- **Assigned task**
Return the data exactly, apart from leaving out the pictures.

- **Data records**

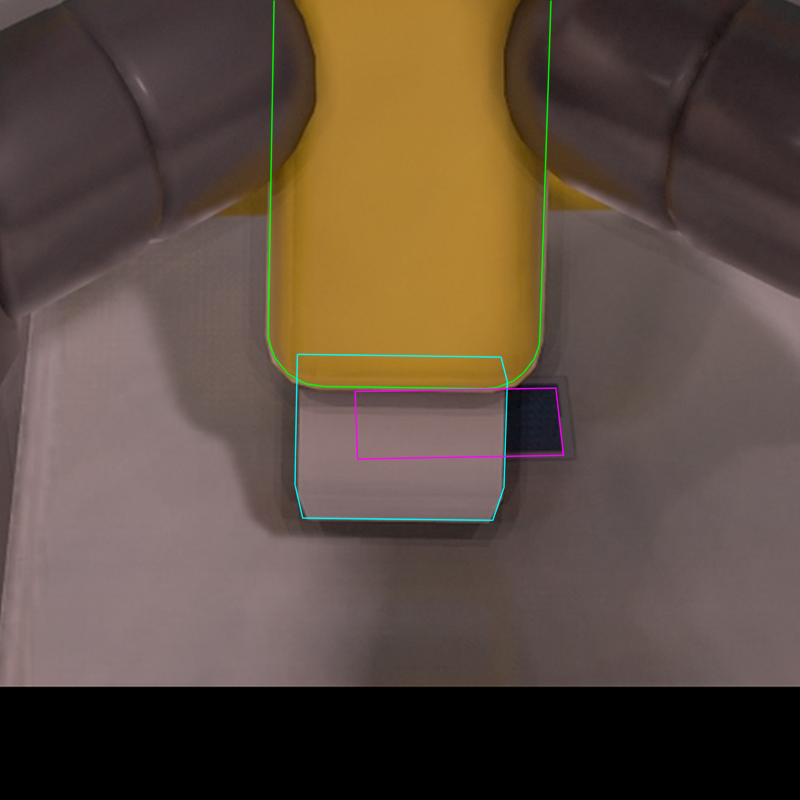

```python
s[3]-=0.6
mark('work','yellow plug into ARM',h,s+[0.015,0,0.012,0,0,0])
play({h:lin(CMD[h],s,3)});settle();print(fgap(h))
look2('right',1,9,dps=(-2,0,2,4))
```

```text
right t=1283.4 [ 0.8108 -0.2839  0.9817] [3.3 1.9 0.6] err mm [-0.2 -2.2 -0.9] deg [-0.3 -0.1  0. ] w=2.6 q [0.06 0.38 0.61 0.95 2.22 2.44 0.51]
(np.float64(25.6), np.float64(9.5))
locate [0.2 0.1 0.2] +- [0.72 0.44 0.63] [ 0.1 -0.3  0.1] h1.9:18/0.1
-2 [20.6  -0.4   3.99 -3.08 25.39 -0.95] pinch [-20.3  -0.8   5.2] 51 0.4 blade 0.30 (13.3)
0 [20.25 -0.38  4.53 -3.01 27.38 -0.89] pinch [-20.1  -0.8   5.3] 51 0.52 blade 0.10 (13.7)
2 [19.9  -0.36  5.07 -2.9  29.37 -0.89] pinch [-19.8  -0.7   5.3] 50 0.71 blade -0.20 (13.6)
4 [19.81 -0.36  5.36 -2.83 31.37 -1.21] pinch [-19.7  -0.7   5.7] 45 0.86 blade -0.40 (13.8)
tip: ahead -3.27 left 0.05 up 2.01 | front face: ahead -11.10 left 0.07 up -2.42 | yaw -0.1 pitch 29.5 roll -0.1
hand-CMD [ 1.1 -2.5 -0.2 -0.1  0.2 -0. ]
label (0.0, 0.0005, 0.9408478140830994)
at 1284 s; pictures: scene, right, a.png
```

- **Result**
```python
s[3]-=0.6
mark('work','yellow plug into ARM',h,s+[0.015,0,0.012,0,0,0])
play({h:lin(CMD[h],s,3)});settle();print(fgap(h))
look2('right',1,9,dps=(-2,0,2,4))
```

```text
right t=1283.4 [ 0.8108 -0.2839  0.9817] [3.3 1.9 0.6] err mm [-0.2 -2.2 -0.9] deg [-0.3 -0.1  0. ] w=2.6 q [0.06 0.38 0.61 0.95 2.22 2.44 0.51]
(np.float64(25.6), np.float64(9.5))
locate [0.2 0.1 0.2] +- [0.72 0.44 0.63] [ 0.1 -0.3  0.1] h1.9:18/0.1
-2 [20.6  -0.4   3.99 -3.08 25.39 -0.95] pinch [-20.3  -0.8   5.2] 51 0.4 blade 0.30 (13.3)
0 [20.25 -0.38  4.53 -3.01 27.38 -0.89] pinch [-20.1  -0.8   5.3] 51 0.52 blade 0.10 (13.7)
2 [19.9  -0.36  5.07 -2.9  29.37 -0.89] pinch [-19.8  -0.7   5.3] 50 0.71 blade -0.20 (13.6)
4 [19.81 -0.36  5.36 -2.83 31.37 -1.21] pinch [-19.7  -0.7   5.7] 45 0.86 blade -0.40 (13.8)
tip: ahead -3.27 left 0.05 up 2.01 | front face: ahead -11.10 left 0.07 up -2.42 | yaw -0.1 pitch 29.5 roll -0.1
hand-CMD [ 1.1 -2.5 -0.2 -0.1  0.2 -0. ]
label (0.0, 0.0005, 0.9408478140830994)
at 1284 s; pictures: scene, right, a.png
```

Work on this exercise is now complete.